TOTENBERG: Once in a treatment program, whether state or federal, the offender has little likelihood of winning release because treatment programs are widely considered ineffective. Besides, McAllister notes, some sex offenders who've been released have committed horrific crimes.
But lawyer Jeff Green, who filed a brief on the opposite side of the case, points to statistics showing a relatively low recidivism rate for sex offenders overall. The fact that some released offenders have committed terrible crimes proves a different point - that there's no way to predict future dangerousness.
Mr.
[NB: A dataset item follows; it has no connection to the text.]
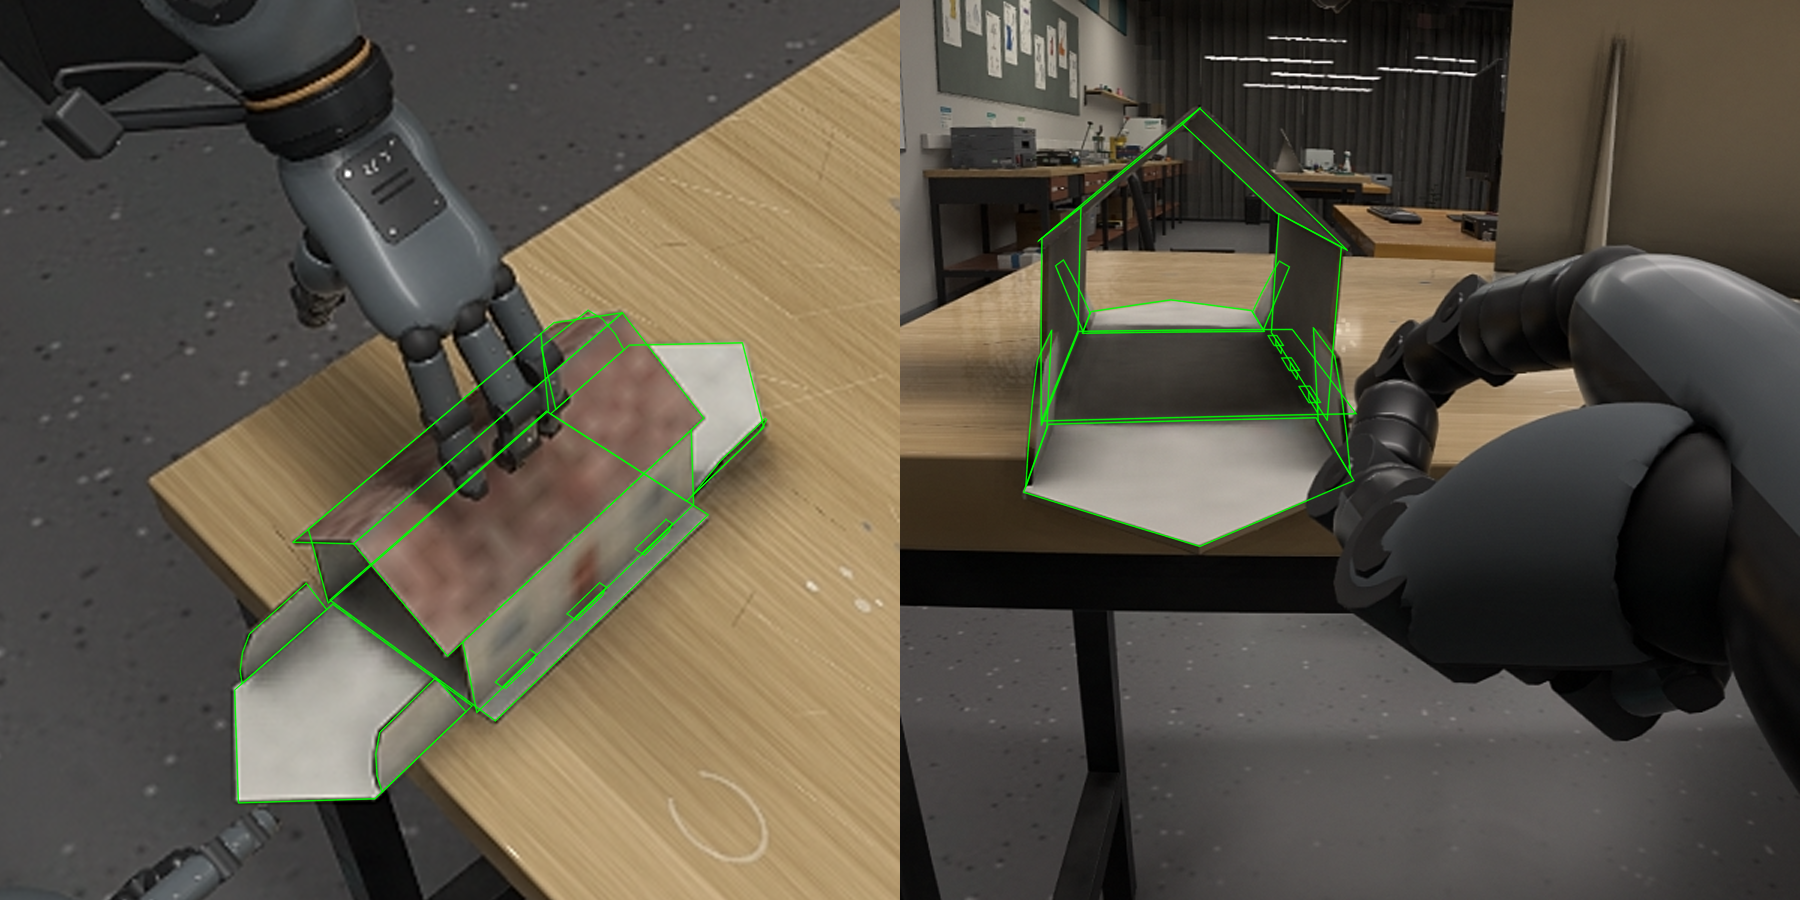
JEFF GREEN (Attorney): Those are hideous tragic crimes, but they demonstrate that the experts, in terms of identifying which individuals are dangerous, are no better than astrologers.
TOTENBERG: If someone is truly dangerous, Green argues, then the government should seek prison terms that are long enough to protect the public - not rely on an open-ended civil commitment system.
Green maintains that the government's so-called treatment program is nothing more than a Catch-22, in which the offender is required to talk about his sexual fantasies and accept responsibility, but then those conversations can be used against him if he seeks release.
Mr. GREEN: How is he going to demonstrate that he's capable of modifying his behavior or that his mental illness is cured so that he can get out? That is a practical impossibility.
TOTENBERG: Or, as one lawyer who's visited the federal facility in North Carolina put it, it's a pervert's cruise ship to nowhere.
Kansas solicitor general, McAllister, concedes that few offenders get out once they're civilly committed in the states. That opens up more questions for a federal statute that provides fewer protections for the accused. If you can civilly commit someone as sexually dangerous, why not civilly commit people believed to be just dangerous in general? McAllister says civil commitment has to be linked to a mental abnormality or condition. But a lot of people in prison are deeply disturbed - drug addicts, kleptomaniacs, vicious sociopaths -why not commit them too once they have completed their prison terms?
Mr. MCALLISTER: Constitutionally, it might be possible. I don't have a constitutionally limiting line for what kinds of mental disorders might be permissible and those not. If they lead to danger to others, potentially, they could be covered under such a law.
TOTENBERG: In other words, this is a case that could have a constitutional ripple effect.
Nina Totenberg, NPR News, Washington.